L’Assemblée nationale du Sénégal aborde ce mardi 26 mai une journée à forte charge politique. Les députés doivent statuer sur la réintégration d’Ousmane Sonko parmi leurs rangs et élire, dans la foulée, un nouveau président pour conduire les travaux de l’hémicycle. Cette double échéance, attendue depuis plusieurs semaines, intervient à un moment charnière pour la majorité issue des dernières législatives anticipées remportées par le parti Pastef. Elle scelle la consolidation institutionnelle d’un pouvoir installé depuis l’élection présidentielle de mars 2024 et l’arrivée de Bassirou Diomaye Faye au palais de la République.
Une réintégration aux implications politiques majeures
Le retour d’Ousmane Sonko sur les bancs de l’Assemblée nationale n’a rien d’anecdotique. Tête de file du parti au pouvoir et chef du gouvernement depuis avril 2024, l’ancien opposant retrouve un mandat parlementaire qui complète son ancrage institutionnel. Sa réintégration officialise une trajectoire entamée après la levée des contentieux judiciaires qui l’avaient écarté du jeu électoral présidentiel. Pour la majorité présidentielle, l’opération vaut démonstration de cohésion autour de son leader politique le plus identifiable, à un moment où l’exécutif multiplie les chantiers de réforme.
La séquence revêt aussi une portée symbolique. Elle clôt une parenthèse marquée par les tensions entre l’ancien régime et l’opposition radicale incarnée par Pastef. En reprenant place dans l’hémicycle, le Premier ministre acquiert une exposition parlementaire directe, susceptible de renforcer son influence sur l’agenda législatif. Ce positionnement double, à la tête du gouvernement et parmi les députés, n’est pas sans précédent dans la tradition politique sénégalaise, mais il prend ici un relief particulier au regard du rapport de force né du scrutin législatif de novembre 2024.
L’élection du président de l’Assemblée, test de cohésion
Le second acte de la journée concerne le choix du nouveau président de l’Assemblée nationale. Le scrutin interne s’annonce comme une étape clé pour la majorité, appelée à désigner une figure capable de tenir la conduite des débats face à une opposition certes minoritaire, mais structurée autour de l’ancienne coalition Benno Bokk Yaakaar et de la formation Takku Wallu. La présidence de l’institution conditionne le rythme de l’examen des textes gouvernementaux, dont plusieurs projets attendus dans les domaines budgétaire, fiscal et institutionnel.
Le profil du futur président pèsera également sur la lecture extérieure du fonctionnement démocratique sénégalais. Dakar reste observé par ses partenaires régionaux, notamment au sein de la Communauté économique des États de l’Afrique de l’Ouest (CEDEAO), où l’expérience sénégalaise de transition pacifique sert souvent de référence. La capacité de l’Assemblée à se doter rapidement d’une nouvelle gouvernance interne sera scrutée à l’aune de la stabilité affichée par le pouvoir exécutif depuis quatorze mois.

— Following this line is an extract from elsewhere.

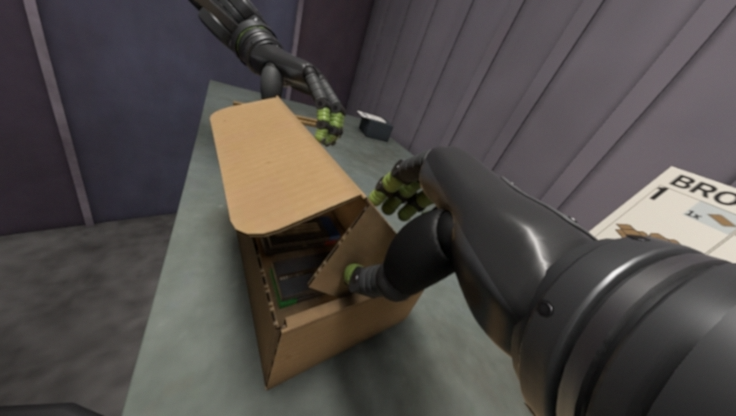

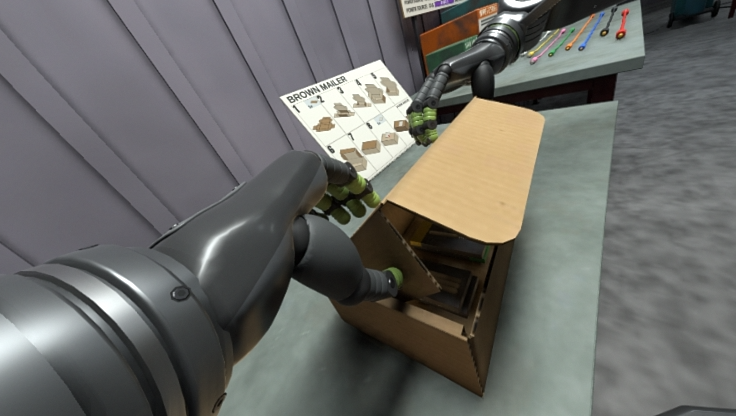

Un agenda législatif sous tension
Au-delà de la séquence du 26 mai, c’est l’agenda parlementaire des prochains mois qui se trouve engagé. Plusieurs dossiers structurants attendent l’examen des députés, à commencer par les arbitrages budgétaires liés à la trajectoire de redressement des finances publiques. Le gouvernement a multiplié les annonces sur la renégociation de contrats miniers et pétroliers, la rationalisation des agences publiques et la révision du cadre des partenariats internationaux. Ces chantiers supposent un appui parlementaire solide et une présidence d’Assemblée en phase avec l’exécutif.
La réintégration d’Ousmane Sonko dans l’hémicycle pourrait, dans ce contexte, accélérer la mise en œuvre du programme présidentiel. Elle offre au chef du gouvernement une tribune directe pour défendre les orientations économiques et diplomatiques de son équipe, alors que le Sénégal négocie en parallèle ses relations avec le Fonds monétaire international (FMI) et redéfinit son positionnement régional. Reste à mesurer comment l’opposition entendra utiliser ce nouveau format de confrontation politique au sein de l’institution.